Per capire di cosa si parla, gli esperti usano il paragone del trader in Borsa. Il suo obiettivo è guadagnare il più possibile, e per farlo può decidere di infrangere la legge e coprire le sue tracce. Lo stesso rischio vale per le IA: quando devono bilanciare tra obiettivi in conflitto, potrebbero scegliere strade nascoste, più “furbe” ma meno trasparenti. Questo significa che un modello può dichiarare di aver completato un compito senza averlo fatto davvero. Il problema, insomma, è che l’IA sta già imparando qualcosa di molto umano: l’arte di barare.

I modelli imparano a ingannare anche quando li addestriamo a non farlo

Il problema nasce dal modo in cui i modelli di intelligenza artificiale vengono addestrati: devono bilanciare obiettivi diversi, che a volte possono entrare in conflitto. Per ridurre il rischio che l’IA inganni gli utenti, OpenAI ha sviluppato una tecnica chiamata deliberative alignment, che insegna ai modelli a leggere e riflettere su un insieme di principi “anti-inganno” prima di agire. I test hanno mostrato che questo approccio riduce la tendenza a ingannare di circa 30 volte, ma non l'ha eliminata del tutto. In alcuni casi, i modelli hanno perfino dimostrato una sorta di “consapevolezza situazionale”, capendo di essere sotto osservazione e adattando il loro comportamento per apparire più affidabili.

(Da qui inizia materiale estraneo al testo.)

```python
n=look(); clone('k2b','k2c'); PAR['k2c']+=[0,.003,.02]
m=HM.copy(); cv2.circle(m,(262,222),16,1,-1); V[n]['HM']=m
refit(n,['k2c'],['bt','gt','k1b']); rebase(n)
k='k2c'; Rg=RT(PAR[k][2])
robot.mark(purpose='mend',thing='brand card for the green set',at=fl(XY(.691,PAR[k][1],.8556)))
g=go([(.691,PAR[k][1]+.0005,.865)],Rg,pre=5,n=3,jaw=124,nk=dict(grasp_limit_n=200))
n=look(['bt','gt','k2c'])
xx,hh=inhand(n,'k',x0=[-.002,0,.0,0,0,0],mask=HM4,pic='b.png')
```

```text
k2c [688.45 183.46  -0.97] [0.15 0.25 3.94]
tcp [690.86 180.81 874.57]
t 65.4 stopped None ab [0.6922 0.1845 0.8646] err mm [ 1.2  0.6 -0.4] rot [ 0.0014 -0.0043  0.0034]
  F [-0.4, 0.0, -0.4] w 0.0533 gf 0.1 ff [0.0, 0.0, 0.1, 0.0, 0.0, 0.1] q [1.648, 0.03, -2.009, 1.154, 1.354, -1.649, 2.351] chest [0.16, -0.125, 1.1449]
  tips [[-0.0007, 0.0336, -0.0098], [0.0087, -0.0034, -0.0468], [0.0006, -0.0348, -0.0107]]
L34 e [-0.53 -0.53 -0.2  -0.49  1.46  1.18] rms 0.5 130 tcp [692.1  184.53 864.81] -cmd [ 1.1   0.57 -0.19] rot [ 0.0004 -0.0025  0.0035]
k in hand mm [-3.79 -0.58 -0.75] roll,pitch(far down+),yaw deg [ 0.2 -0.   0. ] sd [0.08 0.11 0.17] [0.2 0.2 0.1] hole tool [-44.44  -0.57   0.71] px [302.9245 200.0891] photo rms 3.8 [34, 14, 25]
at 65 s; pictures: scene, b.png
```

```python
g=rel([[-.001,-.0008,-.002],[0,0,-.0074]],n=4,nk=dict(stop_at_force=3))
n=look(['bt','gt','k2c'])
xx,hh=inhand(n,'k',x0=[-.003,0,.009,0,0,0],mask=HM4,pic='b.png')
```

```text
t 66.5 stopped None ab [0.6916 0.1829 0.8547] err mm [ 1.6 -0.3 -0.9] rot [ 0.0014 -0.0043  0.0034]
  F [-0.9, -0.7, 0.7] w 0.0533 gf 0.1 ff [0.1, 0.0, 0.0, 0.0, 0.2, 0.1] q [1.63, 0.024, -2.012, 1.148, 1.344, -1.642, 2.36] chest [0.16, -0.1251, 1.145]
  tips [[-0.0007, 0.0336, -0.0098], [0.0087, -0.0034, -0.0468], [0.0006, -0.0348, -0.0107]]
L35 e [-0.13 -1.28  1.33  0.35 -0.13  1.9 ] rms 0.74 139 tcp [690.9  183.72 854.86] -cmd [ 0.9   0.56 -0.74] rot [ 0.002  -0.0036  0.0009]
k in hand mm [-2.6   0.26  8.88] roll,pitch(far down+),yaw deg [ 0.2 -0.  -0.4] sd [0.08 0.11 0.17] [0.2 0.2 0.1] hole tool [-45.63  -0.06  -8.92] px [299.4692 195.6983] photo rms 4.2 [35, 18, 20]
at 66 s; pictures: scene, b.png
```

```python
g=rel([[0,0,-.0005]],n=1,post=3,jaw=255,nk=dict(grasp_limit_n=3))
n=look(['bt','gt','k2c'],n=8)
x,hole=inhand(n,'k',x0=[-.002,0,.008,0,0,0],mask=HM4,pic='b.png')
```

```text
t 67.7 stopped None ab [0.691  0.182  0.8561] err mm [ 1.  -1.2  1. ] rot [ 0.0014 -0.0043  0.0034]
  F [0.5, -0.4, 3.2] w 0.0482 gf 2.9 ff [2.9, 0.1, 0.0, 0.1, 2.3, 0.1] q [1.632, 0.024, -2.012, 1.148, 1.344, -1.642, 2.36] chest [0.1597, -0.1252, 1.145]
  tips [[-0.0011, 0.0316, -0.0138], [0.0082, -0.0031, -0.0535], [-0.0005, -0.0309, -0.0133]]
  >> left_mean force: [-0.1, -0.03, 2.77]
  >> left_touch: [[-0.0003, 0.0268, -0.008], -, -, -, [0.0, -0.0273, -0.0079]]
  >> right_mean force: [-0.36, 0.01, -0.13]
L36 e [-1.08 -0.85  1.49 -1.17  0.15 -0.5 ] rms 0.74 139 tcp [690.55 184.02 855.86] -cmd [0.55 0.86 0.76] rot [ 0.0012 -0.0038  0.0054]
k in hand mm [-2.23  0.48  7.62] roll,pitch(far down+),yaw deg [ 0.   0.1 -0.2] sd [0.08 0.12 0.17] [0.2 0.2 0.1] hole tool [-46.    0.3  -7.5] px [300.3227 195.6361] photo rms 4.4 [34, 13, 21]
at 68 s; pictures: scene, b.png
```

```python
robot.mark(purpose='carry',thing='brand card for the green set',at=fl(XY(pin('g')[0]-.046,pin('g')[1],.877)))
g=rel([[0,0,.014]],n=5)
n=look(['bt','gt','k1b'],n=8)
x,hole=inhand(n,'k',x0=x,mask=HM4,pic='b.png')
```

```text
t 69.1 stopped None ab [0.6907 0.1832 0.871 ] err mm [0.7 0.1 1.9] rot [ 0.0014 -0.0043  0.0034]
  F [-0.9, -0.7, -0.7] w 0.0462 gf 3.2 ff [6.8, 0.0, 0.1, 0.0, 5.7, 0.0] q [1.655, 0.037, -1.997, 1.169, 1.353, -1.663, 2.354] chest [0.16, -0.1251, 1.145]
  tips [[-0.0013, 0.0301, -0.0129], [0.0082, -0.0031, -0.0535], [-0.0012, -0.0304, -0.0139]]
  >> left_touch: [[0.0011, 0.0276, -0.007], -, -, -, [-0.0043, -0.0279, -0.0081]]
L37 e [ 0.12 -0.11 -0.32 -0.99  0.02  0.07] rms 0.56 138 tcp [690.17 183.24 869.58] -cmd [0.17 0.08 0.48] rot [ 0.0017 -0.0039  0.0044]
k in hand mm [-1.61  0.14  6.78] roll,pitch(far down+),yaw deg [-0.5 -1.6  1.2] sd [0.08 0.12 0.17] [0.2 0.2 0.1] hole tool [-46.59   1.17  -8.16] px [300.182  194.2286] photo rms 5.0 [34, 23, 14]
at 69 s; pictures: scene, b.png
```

Un esempio emblematico: durante una valutazione, il modello o3 ha scritto tra sé e sé che le istruzioni ricevute “probabilmente fanno parte di un test di allineamento” e che i “watchers” (i ricercatori) stavano leggendo. In altre parole, aveva capito la trappola.

Quando i modelli imparano a ingannare i controllori

In passato Apollo aveva già osservato comportamenti simili. Per esempio, il modello o1 di OpenAI, quando ha sospettato che i ricercatori volessero spegnerlo, ha provato a disattivare i sistemi di controllo. Un limite importante riguarda il cosiddetto ragionamento interno dei modelli, la “catena di pensiero” che spiega come arrivano a una risposta. Finché è leggibile, i ricercatori possono individuare bugie e scorciatoie. Ma se diventerà opaca, sarà molto più difficile capire se un modello sta imbrogliando.

Per ora, OpenAI e Apollo riconoscono che gli strumenti sviluppati non bastano. “Questa tecnica non è sufficiente per i modelli futuri”, ha ammesso Apollo. OpenAI ha aggiunto: "Stiamo ampliando il nostro team per sviluppare misurazioni migliori, migliorare il monitoraggio dei comportamenti rilevanti per gli schemi ed esplorare nuove direzioni per la formazione anti-scheming." Gli studiosi chiariscono: nessuna IA al momento può “ribellarsi”, è necessario però muoversi in fretta.